Alex Peroff ’08 Talks Carbon Reduction and Careers in Chemistry
My graduate work involved studying the fundamental mechanism behind carbon dioxide reduction. To be clear, this does not mean actually getting rid of CO2, but chemically converting it to a useful hydrocarbon fuel that we can use. The idea of perfecting a “carbon capture” technique and then using CO2 as a “feedstock” to make fuel, is something that scientists are researching at the moment, because of the issues surrounding climate change and growing energy demands. But it’s a controversial area and a lot of that controversy stems from reliability issues and the risk of contamination. Let’s say you’re trying to convert carbon dioxide into methanol and the experiment is being conducted inside a metal reactor. Because carbon is everywhere, there could be some organic residue inside the reactor that could generate hydrocarbon fuels, but wouldn’t be the result of CO2 reduction. This could invalidate the results of the experiment, and any future experiments that are based on those results. It remains a hotly debated topic among research scientists.

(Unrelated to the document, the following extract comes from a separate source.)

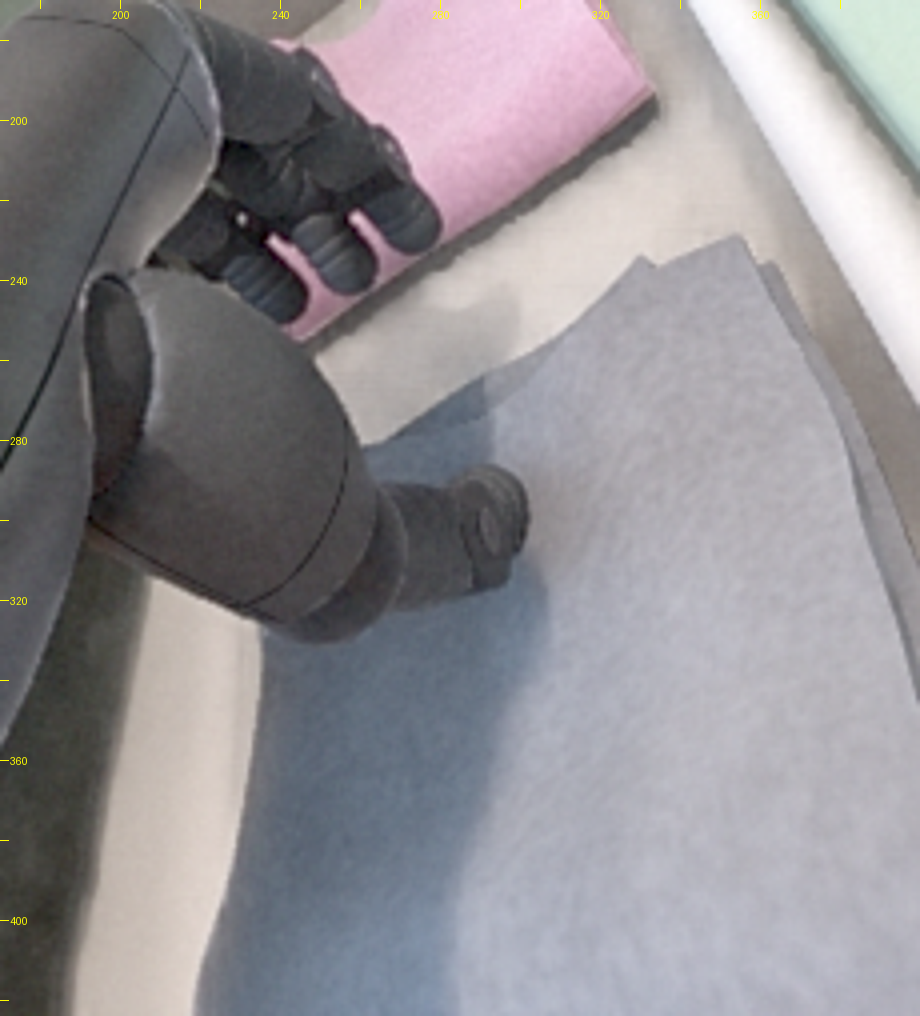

I now work in the private sector, where I help other people solve their research problems. Some of the problems I work on involve CO2 reduction, but I also work on renewable energy issues like fuel cells, water electrolysis or hydrogen economy. There are some major differences between working as a sales scientist in the private sector and working in academe. Although it may sound surprising, private sector hours are typically shorter. As an academic researcher you can find yourself in the lab at all hours working on your project. Even when you are home, you still think about your work or read papers related to the field. In the commercial world you just tend to work more of a 9-to-5 schedule, then you go home and switch off. I also have to be more aware of how I use my time. Outside academe you develop a different perspective on what things cost, including your working hours. Salaries tend to be higher in the commercial sector and every hour I work costs money. As a result I try and use my time in the most effective way possible.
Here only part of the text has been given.